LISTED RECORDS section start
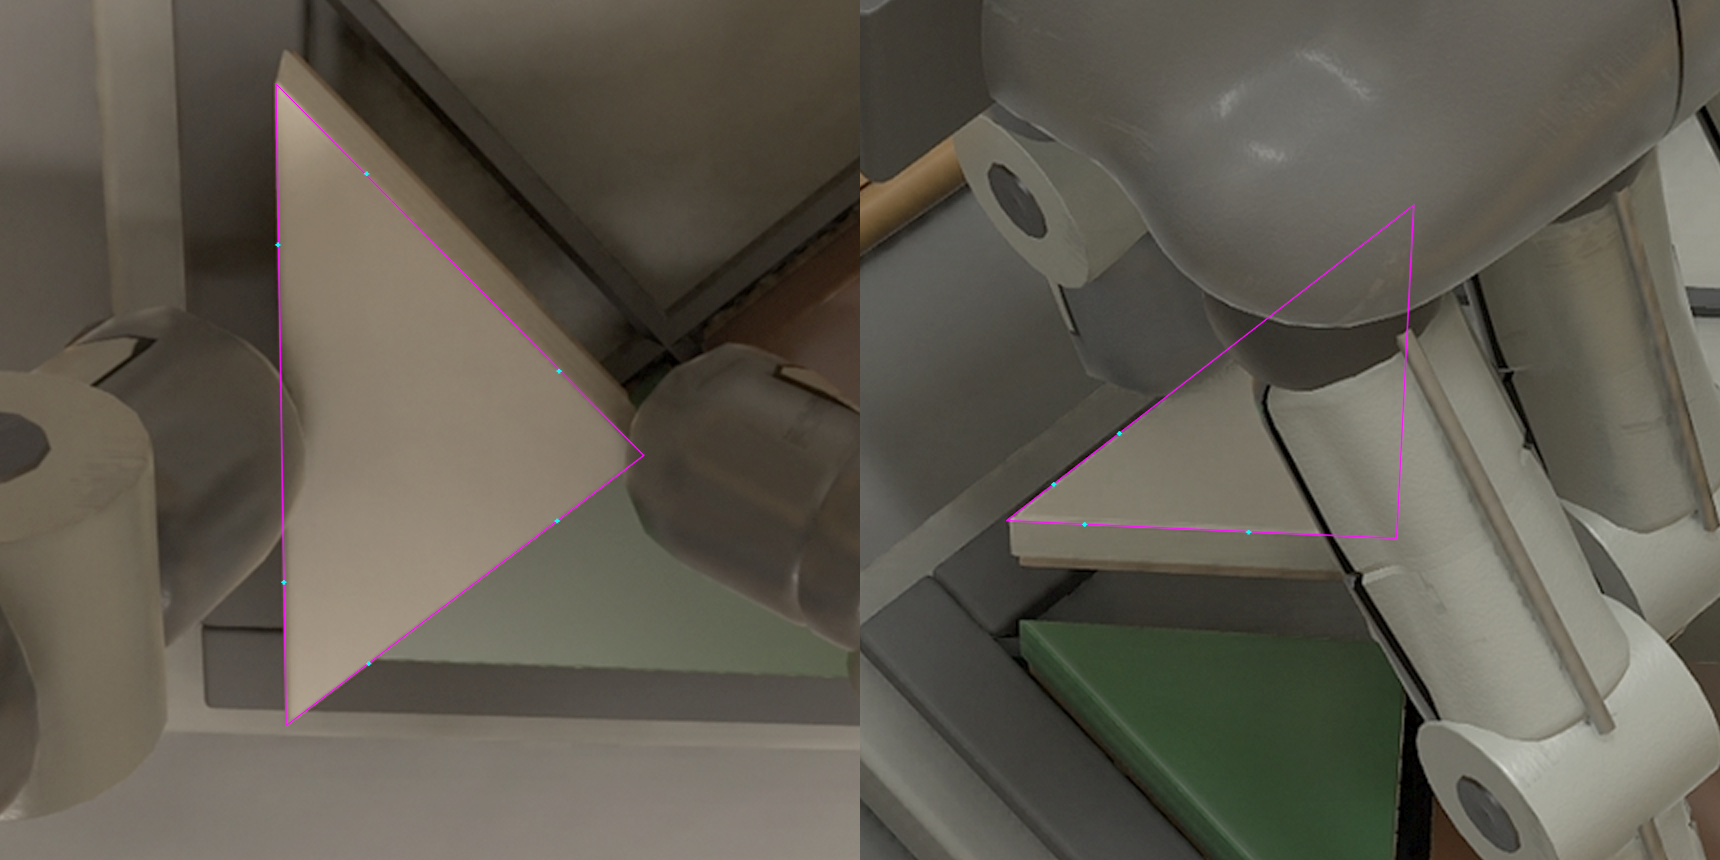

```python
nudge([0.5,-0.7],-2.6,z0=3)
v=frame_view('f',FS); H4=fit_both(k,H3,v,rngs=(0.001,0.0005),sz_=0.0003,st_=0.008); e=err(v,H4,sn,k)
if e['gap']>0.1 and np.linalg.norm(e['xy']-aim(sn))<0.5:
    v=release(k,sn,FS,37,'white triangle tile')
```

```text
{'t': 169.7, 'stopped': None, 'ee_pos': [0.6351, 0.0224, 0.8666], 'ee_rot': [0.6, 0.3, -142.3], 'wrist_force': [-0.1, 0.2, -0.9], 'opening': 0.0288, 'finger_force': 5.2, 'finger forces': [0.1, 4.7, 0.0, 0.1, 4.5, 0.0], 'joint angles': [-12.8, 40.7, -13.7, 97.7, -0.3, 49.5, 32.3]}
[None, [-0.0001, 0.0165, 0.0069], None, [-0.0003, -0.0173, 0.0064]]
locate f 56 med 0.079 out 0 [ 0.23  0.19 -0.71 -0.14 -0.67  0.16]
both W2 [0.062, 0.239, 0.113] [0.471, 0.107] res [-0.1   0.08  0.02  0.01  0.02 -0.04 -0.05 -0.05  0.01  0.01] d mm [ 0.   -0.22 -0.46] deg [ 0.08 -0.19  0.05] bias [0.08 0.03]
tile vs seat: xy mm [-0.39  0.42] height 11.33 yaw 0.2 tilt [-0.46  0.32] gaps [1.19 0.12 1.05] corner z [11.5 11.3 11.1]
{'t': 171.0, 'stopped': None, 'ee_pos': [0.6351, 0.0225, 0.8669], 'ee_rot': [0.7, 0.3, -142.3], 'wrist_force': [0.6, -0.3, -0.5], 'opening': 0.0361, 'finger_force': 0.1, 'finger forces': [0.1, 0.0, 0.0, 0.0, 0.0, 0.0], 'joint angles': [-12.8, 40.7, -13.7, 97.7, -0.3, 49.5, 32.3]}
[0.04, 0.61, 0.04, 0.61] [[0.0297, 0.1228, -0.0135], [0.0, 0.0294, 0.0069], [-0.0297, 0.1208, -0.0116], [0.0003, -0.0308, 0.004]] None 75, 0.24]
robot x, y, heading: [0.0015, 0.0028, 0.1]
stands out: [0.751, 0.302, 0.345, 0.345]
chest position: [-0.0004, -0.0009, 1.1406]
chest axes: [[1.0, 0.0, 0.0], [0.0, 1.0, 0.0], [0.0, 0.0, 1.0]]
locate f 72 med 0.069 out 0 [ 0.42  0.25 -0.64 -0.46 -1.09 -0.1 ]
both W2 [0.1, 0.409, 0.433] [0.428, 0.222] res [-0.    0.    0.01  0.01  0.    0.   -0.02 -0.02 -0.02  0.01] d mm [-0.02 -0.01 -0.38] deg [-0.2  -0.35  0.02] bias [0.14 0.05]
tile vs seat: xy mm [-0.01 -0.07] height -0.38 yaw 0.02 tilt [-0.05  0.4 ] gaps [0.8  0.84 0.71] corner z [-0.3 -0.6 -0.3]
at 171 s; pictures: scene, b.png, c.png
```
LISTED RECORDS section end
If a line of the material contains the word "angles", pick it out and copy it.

{'t': 169.7, 'stopped': None, 'ee_pos': [0.6351, 0.0224, 0.8666], 'ee_rot': [0.6, 0.3, -142.3], 'wrist_force': [-0.1, 0.2, -0.9], 'opening': 0.0288, 'finger_force': 5.2, 'finger forces': [0.1, 4.7, 0.0, 0.1, 4.5, 0.0], 'joint angles': [-12.8, 40.7, -13.7, 97.7, -0.3, 49.5, 32.3]}
{'t': 171.0, 'stopped': None, 'ee_pos': [0.6351, 0.0225, 0.8669], 'ee_rot': [0.7, 0.3, -142.3], 'wrist_force': [0.6, -0.3, -0.5], 'opening': 0.0361, 'finger_force': 0.1, 'finger forces': [0.1, 0.0, 0.0, 0.0, 0.0, 0.0], 'joint angles': [-12.8, 40.7, -13.7, 97.7, -0.3, 49.5, 32.3]}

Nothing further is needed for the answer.